The results are [{"weight":0.2027325540540822,"doc":["latest","sprint"]},{"weight":0.27031007207210955,"doc":["lair","laugh","fault"]},{"weight":0,"doc":["lemma","on"]}]
The results are [{"_id":{"_id":"55f46602947446bb1a7f7933","words":["latest","sprint"]},"value":0.2027325540540822},{"_id":{"_id":"55f46602947446bb1a7f7934","words":["lair","laugh","fault"]},"value":0.27031007207210955},{"_id":{"_id":"55f46602947446bb1a7f7935","words":["lemma","on"]},"value":0}]

Why Should I use map reduce for this problem?

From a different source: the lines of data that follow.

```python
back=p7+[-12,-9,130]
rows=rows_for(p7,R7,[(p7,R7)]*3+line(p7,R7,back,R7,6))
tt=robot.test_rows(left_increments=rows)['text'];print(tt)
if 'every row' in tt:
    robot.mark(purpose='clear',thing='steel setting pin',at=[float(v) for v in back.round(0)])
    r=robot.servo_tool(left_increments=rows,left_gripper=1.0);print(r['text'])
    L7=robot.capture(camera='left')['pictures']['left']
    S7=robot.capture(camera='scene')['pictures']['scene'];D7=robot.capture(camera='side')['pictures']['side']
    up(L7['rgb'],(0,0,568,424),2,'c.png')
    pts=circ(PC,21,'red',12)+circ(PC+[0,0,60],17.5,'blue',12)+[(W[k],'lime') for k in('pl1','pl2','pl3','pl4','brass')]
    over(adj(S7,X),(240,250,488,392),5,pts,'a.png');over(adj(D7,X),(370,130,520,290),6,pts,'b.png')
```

The tf-idf ranking problem, is a problem which includes computations, that can be parallelised.
The sequential approach could be an option for other environments but for Node.js there are many drawbacks.
Node.js is a single threaded environment, it was not designed for heavy computational tasks.
Its magic has to do with how good it executes I/O operations.
Consider the scenario of a large data set problem.
While the Node.js process would be executing the time consuming computations, the requests issued won’t be able to be executed appropriately.
However there are some workarounds for solutions based on Node.js, such as spawning extra nodes and implement a way of communication between them.

To sum up

Map reduce fits well to the ranking problem. Not only it takes away much of the computational overhead but also from the implementation overhead.